13 février 2013·Deutsch·Zurich·Obergericht Zivilkammern·PDF·1,295 mots·~6 min·3

Résumé

Vollstreckung (Besuchsrecht, Kostenfolgen)

Texte intégral

Obergericht des Kantons Zürich I. Zivilkammer

Geschäfts-Nr.: RV120015-O/U

Mitwirkend: Oberrichter Dr. R. Klopfer, Vorsitzender, Ersatzoberrichter Dr. S. Mazan und Ersatzoberrichterin lic. iur. R. Blesi Keller sowie Gerichtsschreiber lic. iur. Ch.
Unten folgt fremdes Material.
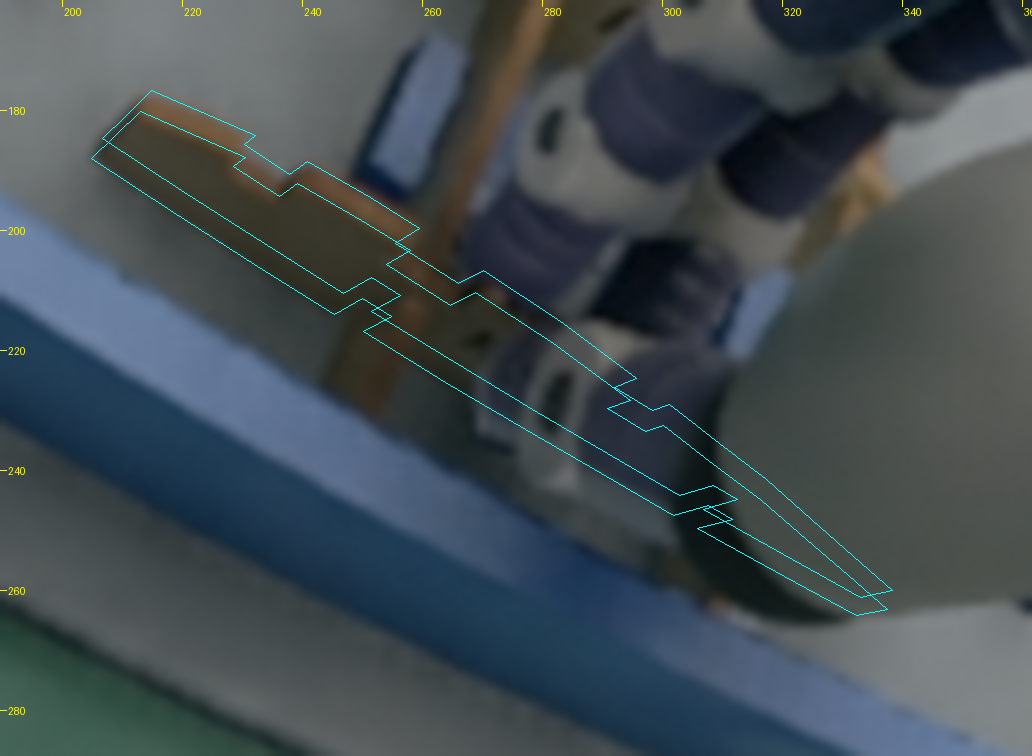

Büchi Urteil vom 13. Februar 2013

in Sachen

A._____, Gesuchstellerin und Beschwerdeführerin

gegen

B._____, Gesuchsgegner und Beschwerdegegner

betreffend Vollstreckung (Besuchsrecht, Kostenfolgen) Beschwerde gegen ein Urteil des Einzelgerichts im summarischen Verfahren am Bezirksgericht Hinwil vom 21. Dezember 2012 (EZ120004)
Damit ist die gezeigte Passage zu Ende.